僕は頬を思いっきり二度叩く。ジンジンとした痛みが伝わり、目が覚めたような気分になる。そして、僕の気持ちが切り替わったのを確認したアーニャが、再び構える。
「言いたい事は後でゆっくりとしましょう。
アレを、叩きのめした後で!!」
「ああッ!」
気合を入れなおした返事と共に、身体強化の魔術を掛けながら僕は愛緋ちゃんに突進する。対する彼女のアクションは迎撃。愛緋ちゃんの周囲に数十の渦の様なものが漂い、彼女の号令と共に渦からマシンガンの様な密度の火球が連射される。
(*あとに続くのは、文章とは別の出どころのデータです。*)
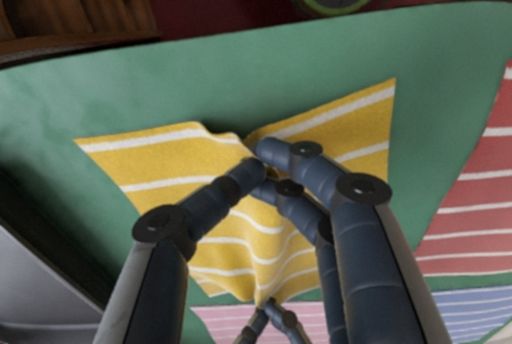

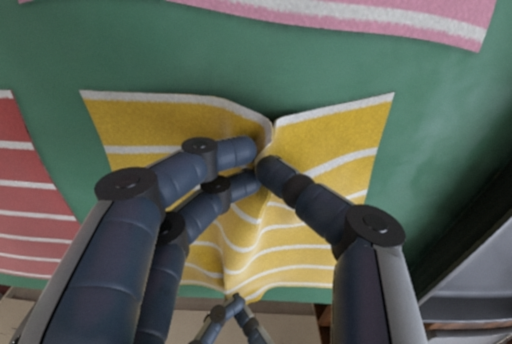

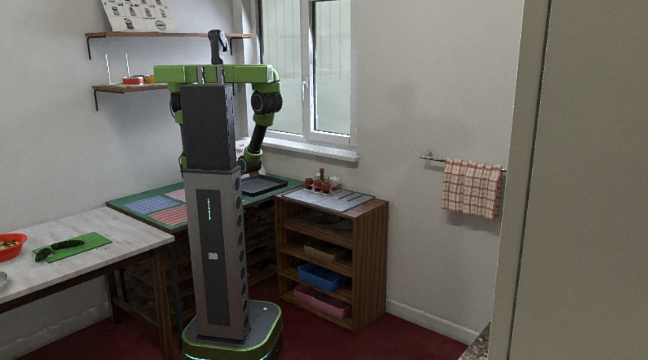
突進する相手に対する、面での制圧を重視した攻撃。確かにセオリーだけど……
「――!」
僕には、“誰我接触不叶”にはそのセオリーは通じない。火球の絨毯射撃にひるむ事無く突進し、触れるもの悉くを弾き飛ばす僕に、愛緋ちゃんは少なくない驚愕の表情を見せる。しかし、それを確認するや否や、彼女は次の手段に出る。――って、次のアクションに入る前のディレイが短すぎ!いつもの相手ならこのくらいの距離、次の手を打たれる前に肉薄できたのに!
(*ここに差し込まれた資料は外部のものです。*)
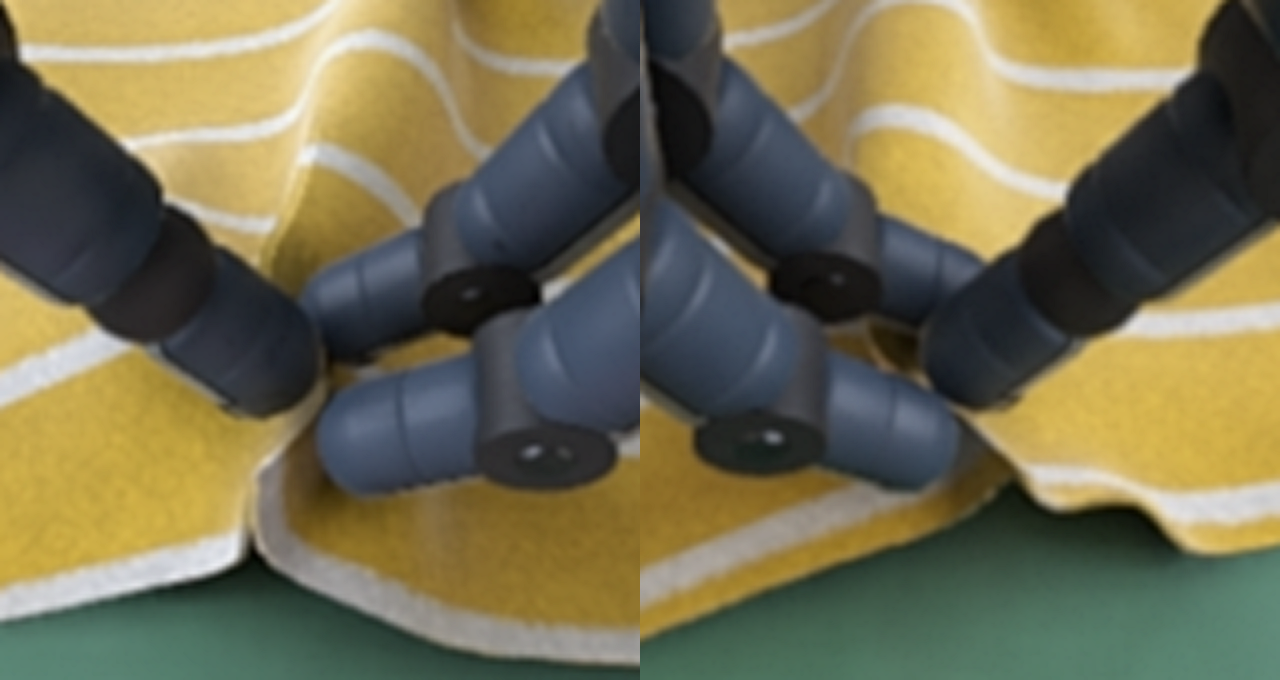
次に現れたのは、先ほどとは比べ物にならない程巨大な、十メートル程の渦。そこから発射されたのは嘘みたいに巨大な氷柱。その巨体に光る文字の帯の様なものが大量に巻き付いている。魔術の知識のない僕にその術式の内容は分からないけれど、状況を垣間見れば込められたものは自ずと予測できる。『障壁突破』だろう。受ければ突破されることは無いにせよ、少なくとも僕の足は止まるだろう。そうすれば後は狙い撃ちの的だけど――
「させません。焼け落ちなさい、『白炎』」
後方で控えていたアーニャが氷柱に向かい、青白い炎を打ち出す。拳大程度のそれは氷柱の中に打ち込まれた次の瞬間、爆弾の様に弾け、その氷柱を粉々にしてしまう。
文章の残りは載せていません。